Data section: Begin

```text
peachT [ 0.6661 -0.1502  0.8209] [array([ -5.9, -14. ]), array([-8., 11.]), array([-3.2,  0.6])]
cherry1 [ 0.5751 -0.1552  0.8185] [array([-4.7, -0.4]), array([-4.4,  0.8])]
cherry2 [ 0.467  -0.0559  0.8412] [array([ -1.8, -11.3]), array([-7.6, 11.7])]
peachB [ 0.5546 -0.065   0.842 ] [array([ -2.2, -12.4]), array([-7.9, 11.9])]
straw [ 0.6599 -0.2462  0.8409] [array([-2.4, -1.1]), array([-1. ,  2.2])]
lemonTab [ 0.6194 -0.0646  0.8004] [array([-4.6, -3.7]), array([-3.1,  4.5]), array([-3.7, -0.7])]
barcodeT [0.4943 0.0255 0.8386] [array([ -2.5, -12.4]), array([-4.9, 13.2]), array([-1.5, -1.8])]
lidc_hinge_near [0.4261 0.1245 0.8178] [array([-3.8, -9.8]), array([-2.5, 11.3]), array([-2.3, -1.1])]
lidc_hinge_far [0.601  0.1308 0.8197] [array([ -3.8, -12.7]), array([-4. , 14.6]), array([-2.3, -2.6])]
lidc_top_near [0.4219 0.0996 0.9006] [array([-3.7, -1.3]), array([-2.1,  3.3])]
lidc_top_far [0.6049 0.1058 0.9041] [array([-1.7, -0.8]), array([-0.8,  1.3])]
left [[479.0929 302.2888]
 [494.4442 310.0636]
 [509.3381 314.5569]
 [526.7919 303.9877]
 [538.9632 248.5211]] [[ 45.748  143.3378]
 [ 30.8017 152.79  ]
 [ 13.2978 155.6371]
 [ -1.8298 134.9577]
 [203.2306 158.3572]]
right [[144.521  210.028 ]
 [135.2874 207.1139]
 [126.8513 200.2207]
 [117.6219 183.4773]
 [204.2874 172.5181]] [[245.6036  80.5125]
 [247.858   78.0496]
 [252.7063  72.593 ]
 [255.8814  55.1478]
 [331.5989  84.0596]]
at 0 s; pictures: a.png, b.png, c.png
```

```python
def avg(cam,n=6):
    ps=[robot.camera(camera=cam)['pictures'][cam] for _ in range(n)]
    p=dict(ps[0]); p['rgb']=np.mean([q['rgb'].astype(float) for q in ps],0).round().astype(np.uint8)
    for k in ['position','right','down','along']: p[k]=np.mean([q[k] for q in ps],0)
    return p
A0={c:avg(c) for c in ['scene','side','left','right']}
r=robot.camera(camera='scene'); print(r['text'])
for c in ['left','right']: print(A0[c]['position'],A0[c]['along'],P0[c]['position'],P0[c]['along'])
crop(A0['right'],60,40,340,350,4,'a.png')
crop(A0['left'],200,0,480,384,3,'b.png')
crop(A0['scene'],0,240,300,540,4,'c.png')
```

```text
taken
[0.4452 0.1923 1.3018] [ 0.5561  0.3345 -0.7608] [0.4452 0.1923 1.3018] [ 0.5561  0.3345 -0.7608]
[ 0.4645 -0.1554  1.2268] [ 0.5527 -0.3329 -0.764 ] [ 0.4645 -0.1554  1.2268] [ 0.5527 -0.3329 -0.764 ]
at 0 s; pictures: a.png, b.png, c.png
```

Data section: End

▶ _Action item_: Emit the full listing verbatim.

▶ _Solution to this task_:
```text
peachT [ 0.6661 -0.1502  0.8209] [array([ -5.9, -14. ]), array([-8., 11.]), array([-3.2,  0.6])]
cherry1 [ 0.5751 -0.1552  0.8185] [array([-4.7, -0.4]), array([-4.4,  0.8])]
cherry2 [ 0.467  -0.0559  0.8412] [array([ -1.8, -11.3]), array([-7.6, 11.7])]
peachB [ 0.5546 -0.065   0.842 ] [array([ -2.2, -12.4]), array([-7.9, 11.9])]
straw [ 0.6599 -0.2462  0.8409] [array([-2.4, -1.1]), array([-1. ,  2.2])]
lemonTab [ 0.6194 -0.0646  0.8004] [array([-4.6, -3.7]), array([-3.1,  4.5]), array([-3.7, -0.7])]
barcodeT [0.4943 0.0255 0.8386] [array([ -2.5, -12.4]), array([-4.9, 13.2]), array([-1.5, -1.8])]
lidc_hinge_near [0.4261 0.1245 0.8178] [array([-3.8, -9.8]), array([-2.5, 11.3]), array([-2.3, -1.1])]
lidc_hinge_far [0.601  0.1308 0.8197] [array([ -3.8, -12.7]), array([-4. , 14.6]), array([-2.3, -2.6])]
lidc_top_near [0.4219 0.0996 0.9006] [array([-3.7, -1.3]), array([-2.1,  3.3])]
lidc_top_far [0.6049 0.1058 0.9041] [array([-1.7, -0.8]), array([-0.8,  1.3])]
left [[479.0929 302.2888]
 [494.4442 310.0636]
 [509.3381 314.5569]
 [526.7919 303.9877]
 [538.9632 248.5211]] [[ 45.748  143.3378]
 [ 30.8017 152.79  ]
 [ 13.2978 155.6371]
 [ -1.8298 134.9577]
 [203.2306 158.3572]]
right [[144.521  210.028 ]
 [135.2874 207.1139]
 [126.8513 200.2207]
 [117.6219 183.4773]
 [204.2874 172.5181]] [[245.6036  80.5125]
 [247.858   78.0496]
 [252.7063  72.593 ]
 [255.8814  55.1478]
 [331.5989  84.0596]]
at 0 s; pictures: a.png, b.png, c.png
```

```python
def avg(cam,n=6):
    ps=[robot.camera(camera=cam)['pictures'][cam] for _ in range(n)]
    p=dict(ps[0]); p['rgb']=np.mean([q['rgb'].astype(float) for q in ps],0).round().astype(np.uint8)
    for k in ['position','right','down','along']: p[k]=np.mean([q[k] for q in ps],0)
    return p
A0={c:avg(c) for c in ['scene','side','left','right']}
r=robot.camera(camera='scene'); print(r['text'])
for c in ['left','right']: print(A0[c]['position'],A0[c]['along'],P0[c]['position'],P0[c]['along'])
crop(A0['right'],60,40,340,350,4,'a.png')
crop(A0['left'],200,0,480,384,3,'b.png')
crop(A0['scene'],0,240,300,540,4,'c.png')
```

```text
taken
[0.4452 0.1923 1.3018] [ 0.5561  0.3345 -0.7608] [0.4452 0.1923 1.3018] [ 0.5561  0.3345 -0.7608]
[ 0.4645 -0.1554  1.2268] [ 0.5527 -0.3329 -0.764 ] [ 0.4645 -0.1554  1.2268] [ 0.5527 -0.3329 -0.764 ]
at 0 s; pictures: a.png, b.png, c.png
```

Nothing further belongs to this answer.